The nation’s ports are navigating a coronavirus-induced downturn in goods volumes, ranging from severe to moderate depending on China exposure, but they also are shipping more exports.

And most ports expect an upturn in April as factory restarts in China are expected to turn into increased container flows.

“What we predict is trade will come back slowly, and then it will come back with a roar,” said Joseph D. Harris, a spokesman for the Virginia Port Authority, which operates terminals in Hampton Roads.

[Business group finds coronavirus disrupting supplies in South China]

The snapshot of ports activity, coming as the U.S. endures a deep economic shock caused by steps to contain the COVID-19 pandemic, is an early indication of how the coronavirus is affecting international trade. President Donald Trump has limited movement across borders but so far has avoided doing so on cargo.

Official data from the Census Bureau is unavailable for the period when the pandemic deepened in the U.S. and Europe. The bureau will release February international trade data in early April.

Virginia Port Authority import volumes were down by 7.4 percent in February from the same month a year earlier, but export volumes were up by 3.6 percent in container equivalents, or TEUs [twenty-foot equivalent units]. Harris attributed some of that uptick to increases in soybean and processed pork exports to China.

The Port of Long Beach, California, the nation’s second-busiest and one heavily exposed to China trade, reported a 17.9 percent decline in imports during February, but exports were up by 19.3 percent.

An even larger decline hit the Port of Los Angeles, No. 1 in the country in freight traffic, with import volume for February down by 22.5 percent. Export volumes also were down, but a more modest 5.7 percent.

Phillip Sanfield, a spokesman for the port, confirmed that more dock workers had been called back to work as arrivals of vessels from China began to pick up.
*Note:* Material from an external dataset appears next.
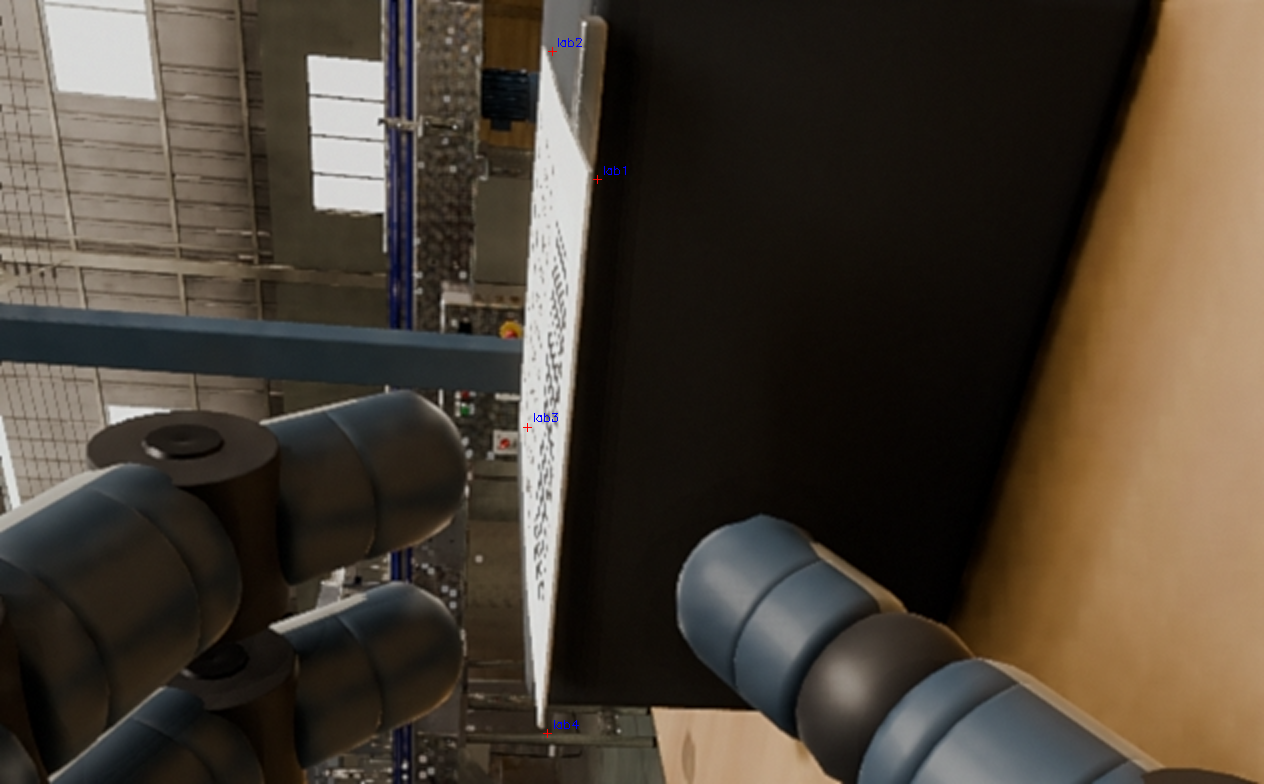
He emphasized that the port continues to work full steam as an essential service, notwithstanding the more general stay-at-home order issued by state authorities in California.

“We are essential to keeping the supply chain open,” Sanfield said Friday.

Sanfield said the port is now working at 80-85 percent of normal cargo volumes, and managers expect freight traffic to pick up another 10 percent by mid- to late April as the Chinese economy gets back to work.

Georgia ports also rely heavily on incoming freight from China, in part because the widening of the Panama Canal increased vessel sizes that could call at East Coast ports.

“Through the first two weeks of March, container volume is off by 20 percent,” said Edward Fulford, a spokesman for the Georgia Ports Authority. “The Chinese New Year, coupled with COVID-19, caused the contraction of cargo. GPA is receiving reports that China is now operating at 80-85 percent and improving.”

Data for freight traffic at the Northwest Seaport Alliance, which manages ports at Seattle and Tacoma, Wash., was skewed by overshipping in early 2019 in anticipation of tariffs, according to a spokesperson. But shipments for the first two months of 2020 fell sharply, with imports down 15.1 percent and exports down 11.9 percent.

Akiko Oda, a spokeswoman for the authority, said the first quarter had been hit hard by 32 so-called “blank” sailings, when a scheduled port call is canceled because of a lack of freight. But the outlook for April and May shows just seven blank sailings, a big improvement, she said.